しかし「野球くじには、野球界全体が賛成しているんじゃないか」とサッカーファンが思うのは、無理もない一面がある。

サッカー界ではDAZNの加入にしても、いろいろなビジネス展開にしても、それが発表されれば、それは「サッカー界全体の意志」である。

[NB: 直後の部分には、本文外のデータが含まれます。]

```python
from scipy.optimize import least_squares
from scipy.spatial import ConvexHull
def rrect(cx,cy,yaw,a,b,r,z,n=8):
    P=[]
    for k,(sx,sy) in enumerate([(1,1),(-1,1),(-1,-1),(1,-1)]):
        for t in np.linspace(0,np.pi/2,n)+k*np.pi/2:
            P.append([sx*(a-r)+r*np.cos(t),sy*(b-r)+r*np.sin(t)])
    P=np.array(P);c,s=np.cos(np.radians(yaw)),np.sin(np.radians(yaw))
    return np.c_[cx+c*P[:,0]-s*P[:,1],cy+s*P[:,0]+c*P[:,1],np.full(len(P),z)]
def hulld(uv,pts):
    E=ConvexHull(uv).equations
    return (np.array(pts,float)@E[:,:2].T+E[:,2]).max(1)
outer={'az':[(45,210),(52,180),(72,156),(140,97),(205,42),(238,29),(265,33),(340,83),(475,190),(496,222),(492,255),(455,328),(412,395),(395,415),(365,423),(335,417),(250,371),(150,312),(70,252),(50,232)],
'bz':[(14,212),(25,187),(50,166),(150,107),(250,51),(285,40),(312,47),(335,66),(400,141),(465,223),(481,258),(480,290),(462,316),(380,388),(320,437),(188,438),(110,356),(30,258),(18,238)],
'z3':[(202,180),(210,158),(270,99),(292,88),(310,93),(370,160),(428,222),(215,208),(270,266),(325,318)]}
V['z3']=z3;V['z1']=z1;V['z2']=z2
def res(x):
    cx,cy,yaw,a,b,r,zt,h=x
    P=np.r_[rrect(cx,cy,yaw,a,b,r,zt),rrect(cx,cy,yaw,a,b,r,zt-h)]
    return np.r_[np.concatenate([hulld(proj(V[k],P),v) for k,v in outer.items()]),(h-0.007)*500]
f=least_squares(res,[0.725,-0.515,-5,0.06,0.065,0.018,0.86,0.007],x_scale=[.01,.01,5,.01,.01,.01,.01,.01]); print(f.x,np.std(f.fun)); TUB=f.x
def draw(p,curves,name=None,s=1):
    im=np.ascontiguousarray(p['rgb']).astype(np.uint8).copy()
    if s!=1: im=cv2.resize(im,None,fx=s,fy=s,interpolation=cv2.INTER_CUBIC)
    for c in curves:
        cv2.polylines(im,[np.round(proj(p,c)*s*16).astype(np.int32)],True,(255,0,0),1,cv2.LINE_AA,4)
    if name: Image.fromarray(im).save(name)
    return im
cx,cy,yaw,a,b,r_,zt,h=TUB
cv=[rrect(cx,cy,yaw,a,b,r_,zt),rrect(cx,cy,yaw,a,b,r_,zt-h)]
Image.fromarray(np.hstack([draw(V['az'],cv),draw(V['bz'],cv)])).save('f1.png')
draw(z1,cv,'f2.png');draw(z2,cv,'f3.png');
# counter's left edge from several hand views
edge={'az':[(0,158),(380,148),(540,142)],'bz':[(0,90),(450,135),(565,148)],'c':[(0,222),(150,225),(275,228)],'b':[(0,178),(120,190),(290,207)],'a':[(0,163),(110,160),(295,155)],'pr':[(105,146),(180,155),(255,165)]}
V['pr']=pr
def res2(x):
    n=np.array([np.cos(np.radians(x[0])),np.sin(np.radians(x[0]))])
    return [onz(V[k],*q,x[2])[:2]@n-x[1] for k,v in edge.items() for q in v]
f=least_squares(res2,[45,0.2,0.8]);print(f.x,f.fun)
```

DAZNとの契約はJリーグだが、それについてはJFAや学生サッカー界も承知している。各クラブのオーナーも承認し、それを歓迎している。
つまり、サッカー界は一枚岩であり、その意志は原則として「サッカー界全体の総意」なのだ。
昔のサッカー界はそうではなくて、様々な意向が錯綜していたが、Jリーグの発足後、一本にまとめられたのだ。これはすごいことだ。他のスポーツ界を見ても、そうなっているところはほとんどない。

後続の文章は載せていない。